White-box regression (elastic net) modeling of earth pressure balance shield machine advance rate

This paper addresses the elastic net modeling of earth pressure balance shield machine (EPBM) advance rate for which there is no published physical model. Elastic net polynomial regression is employed to model the advance rate using data collected during the excavation of Sound Transit Northgate Link tunnels (N125) in Seattle, Washington, USA. The EPBM data was partitioned based on the geological profile to examine the influence of the soil type through which the EPBM was tunneling. The feature set for regression analyses included net thrust force, cutterhead rotation speed, conditioning foam flow rate, cutterhead torque, screw conveyor torques, as well as depths below ground surface and groundwater table. Third order polynomial models were able to model over 75% of the advance rate response on independent test data with normalized RMSE less than 20%. Using stratified sampling, only 10% of the EPBM data is required for model training to achieve these levels of accuracy and efficacy.

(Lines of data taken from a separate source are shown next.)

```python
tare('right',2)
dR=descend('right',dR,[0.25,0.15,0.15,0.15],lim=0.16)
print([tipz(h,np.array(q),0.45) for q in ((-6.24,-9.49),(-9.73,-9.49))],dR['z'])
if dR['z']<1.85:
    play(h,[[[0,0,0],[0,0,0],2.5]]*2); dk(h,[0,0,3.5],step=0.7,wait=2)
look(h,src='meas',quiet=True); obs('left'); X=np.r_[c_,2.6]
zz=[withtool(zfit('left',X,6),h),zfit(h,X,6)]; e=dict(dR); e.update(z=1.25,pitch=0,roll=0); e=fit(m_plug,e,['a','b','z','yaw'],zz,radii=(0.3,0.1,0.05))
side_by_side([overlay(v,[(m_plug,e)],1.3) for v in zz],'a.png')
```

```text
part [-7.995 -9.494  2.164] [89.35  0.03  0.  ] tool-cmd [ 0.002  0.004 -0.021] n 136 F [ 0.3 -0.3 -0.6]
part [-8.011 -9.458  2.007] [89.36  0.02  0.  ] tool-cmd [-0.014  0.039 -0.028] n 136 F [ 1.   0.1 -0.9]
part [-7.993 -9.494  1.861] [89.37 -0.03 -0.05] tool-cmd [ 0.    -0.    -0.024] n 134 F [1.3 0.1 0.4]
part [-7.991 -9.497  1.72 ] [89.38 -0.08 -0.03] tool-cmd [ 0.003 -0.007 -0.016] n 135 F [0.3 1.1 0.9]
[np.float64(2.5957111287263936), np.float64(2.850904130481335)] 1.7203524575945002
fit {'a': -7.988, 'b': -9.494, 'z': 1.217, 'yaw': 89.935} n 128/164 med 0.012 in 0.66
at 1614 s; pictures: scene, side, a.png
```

Advance rate models were found to be considerably different across soil units indicating the soil type plays a significant role in EPBM response. The most influential parameters varied across soil types. Conditioning foam flow rate was the most important parameter in three of five soil units, while net thrust force and screw conveyor torque were the most influential features in two of five soil units. Partial dependence and individual conditional expectation analysis revealed that advance rate is positively related (increasing advance rate with increasing parameter value) and/or negatively related (decreasing advance rate with increasing parameter value) to varying degrees as a function of parameter value, all of which is strongly soil dependent.